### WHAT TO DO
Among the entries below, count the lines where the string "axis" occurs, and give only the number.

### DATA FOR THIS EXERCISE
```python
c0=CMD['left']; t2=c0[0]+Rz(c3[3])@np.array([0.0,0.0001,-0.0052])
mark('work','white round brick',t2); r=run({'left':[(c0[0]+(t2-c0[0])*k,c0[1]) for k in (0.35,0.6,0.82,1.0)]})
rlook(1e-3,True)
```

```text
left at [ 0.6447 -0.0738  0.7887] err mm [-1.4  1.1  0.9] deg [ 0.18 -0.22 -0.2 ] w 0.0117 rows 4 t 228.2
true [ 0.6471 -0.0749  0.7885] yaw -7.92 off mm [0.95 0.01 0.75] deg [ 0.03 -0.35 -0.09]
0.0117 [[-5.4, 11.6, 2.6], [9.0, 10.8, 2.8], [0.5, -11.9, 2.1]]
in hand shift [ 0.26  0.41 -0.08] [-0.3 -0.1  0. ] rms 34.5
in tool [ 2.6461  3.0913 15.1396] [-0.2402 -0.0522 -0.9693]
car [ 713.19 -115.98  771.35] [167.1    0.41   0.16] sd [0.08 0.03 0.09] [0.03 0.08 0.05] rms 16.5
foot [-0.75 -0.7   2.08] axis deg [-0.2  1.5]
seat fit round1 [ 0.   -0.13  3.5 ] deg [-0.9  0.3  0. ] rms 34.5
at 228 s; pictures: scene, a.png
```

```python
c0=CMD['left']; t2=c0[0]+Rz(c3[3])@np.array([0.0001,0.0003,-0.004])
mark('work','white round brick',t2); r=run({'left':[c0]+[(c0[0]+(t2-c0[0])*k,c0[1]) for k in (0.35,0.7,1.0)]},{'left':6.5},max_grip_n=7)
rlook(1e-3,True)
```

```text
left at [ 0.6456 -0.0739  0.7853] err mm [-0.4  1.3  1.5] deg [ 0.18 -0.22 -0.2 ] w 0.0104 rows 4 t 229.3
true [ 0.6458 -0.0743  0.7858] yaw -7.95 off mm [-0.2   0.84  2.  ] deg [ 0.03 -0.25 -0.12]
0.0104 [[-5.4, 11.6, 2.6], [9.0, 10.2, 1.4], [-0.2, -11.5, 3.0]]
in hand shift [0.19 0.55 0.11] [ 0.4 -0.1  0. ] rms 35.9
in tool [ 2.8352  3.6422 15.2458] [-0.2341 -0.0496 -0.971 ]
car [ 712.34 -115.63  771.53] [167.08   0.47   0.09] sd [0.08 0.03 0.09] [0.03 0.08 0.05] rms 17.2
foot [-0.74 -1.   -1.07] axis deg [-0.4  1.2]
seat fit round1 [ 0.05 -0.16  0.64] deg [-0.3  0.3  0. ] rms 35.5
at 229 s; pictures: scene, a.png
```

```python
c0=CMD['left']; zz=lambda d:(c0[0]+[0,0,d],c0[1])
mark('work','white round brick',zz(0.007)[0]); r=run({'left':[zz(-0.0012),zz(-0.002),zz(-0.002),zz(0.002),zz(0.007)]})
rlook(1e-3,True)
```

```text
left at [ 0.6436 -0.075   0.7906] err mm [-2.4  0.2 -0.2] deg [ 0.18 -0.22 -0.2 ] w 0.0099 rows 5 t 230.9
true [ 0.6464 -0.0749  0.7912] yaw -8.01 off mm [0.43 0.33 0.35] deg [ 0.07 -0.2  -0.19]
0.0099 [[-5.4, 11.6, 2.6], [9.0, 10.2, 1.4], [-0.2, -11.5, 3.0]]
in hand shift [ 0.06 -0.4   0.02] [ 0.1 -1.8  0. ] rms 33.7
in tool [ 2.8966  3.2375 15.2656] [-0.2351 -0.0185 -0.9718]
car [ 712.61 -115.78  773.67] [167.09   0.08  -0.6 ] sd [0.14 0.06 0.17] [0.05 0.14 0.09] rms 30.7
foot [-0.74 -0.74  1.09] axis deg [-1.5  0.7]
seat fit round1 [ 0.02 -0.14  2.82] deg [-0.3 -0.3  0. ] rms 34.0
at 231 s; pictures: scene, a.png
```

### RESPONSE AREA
3